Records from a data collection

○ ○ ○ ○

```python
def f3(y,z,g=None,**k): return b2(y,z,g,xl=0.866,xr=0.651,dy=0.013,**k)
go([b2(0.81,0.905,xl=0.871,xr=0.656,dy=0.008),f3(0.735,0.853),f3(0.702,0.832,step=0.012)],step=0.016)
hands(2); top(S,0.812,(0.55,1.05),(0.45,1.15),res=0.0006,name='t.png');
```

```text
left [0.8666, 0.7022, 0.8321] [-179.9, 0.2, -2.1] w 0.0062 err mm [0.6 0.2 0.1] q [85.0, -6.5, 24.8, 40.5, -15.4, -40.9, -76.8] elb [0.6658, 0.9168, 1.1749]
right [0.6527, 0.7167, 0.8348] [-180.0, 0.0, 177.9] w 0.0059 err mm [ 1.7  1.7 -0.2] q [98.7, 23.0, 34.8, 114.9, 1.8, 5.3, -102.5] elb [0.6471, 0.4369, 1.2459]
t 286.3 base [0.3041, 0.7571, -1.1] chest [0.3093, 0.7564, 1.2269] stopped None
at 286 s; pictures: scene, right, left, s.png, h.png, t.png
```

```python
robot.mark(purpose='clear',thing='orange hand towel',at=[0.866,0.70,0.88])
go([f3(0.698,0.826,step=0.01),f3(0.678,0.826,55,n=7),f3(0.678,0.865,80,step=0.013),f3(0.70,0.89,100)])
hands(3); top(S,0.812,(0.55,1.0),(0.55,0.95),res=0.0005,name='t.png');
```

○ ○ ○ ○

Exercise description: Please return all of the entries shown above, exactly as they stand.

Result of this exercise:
```python
def f3(y,z,g=None,**k): return b2(y,z,g,xl=0.866,xr=0.651,dy=0.013,**k)
go([b2(0.81,0.905,xl=0.871,xr=0.656,dy=0.008),f3(0.735,0.853),f3(0.702,0.832,step=0.012)],step=0.016)
hands(2); top(S,0.812,(0.55,1.05),(0.45,1.15),res=0.0006,name='t.png');
```

```text
left [0.8666, 0.7022, 0.8321] [-179.9, 0.2, -2.1] w 0.0062 err mm [0.6 0.2 0.1] q [85.0, -6.5, 24.8, 40.5, -15.4, -40.9, -76.8] elb [0.6658, 0.9168, 1.1749]
right [0.6527, 0.7167, 0.8348] [-180.0, 0.0, 177.9] w 0.0059 err mm [ 1.7  1.7 -0.2] q [98.7, 23.0, 34.8, 114.9, 1.8, 5.3, -102.5] elb [0.6471, 0.4369, 1.2459]
t 286.3 base [0.3041, 0.7571, -1.1] chest [0.3093, 0.7564, 1.2269] stopped None
at 286 s; pictures: scene, right, left, s.png, h.png, t.png
```

```python
robot.mark(purpose='clear',thing='orange hand towel',at=[0.866,0.70,0.88])
go([f3(0.698,0.826,step=0.01),f3(0.678,0.826,55,n=7),f3(0.678,0.865,80,step=0.013),f3(0.70,0.89,100)])
hands(3); top(S,0.812,(0.55,1.0),(0.55,0.95),res=0.0005,name='t.png');
```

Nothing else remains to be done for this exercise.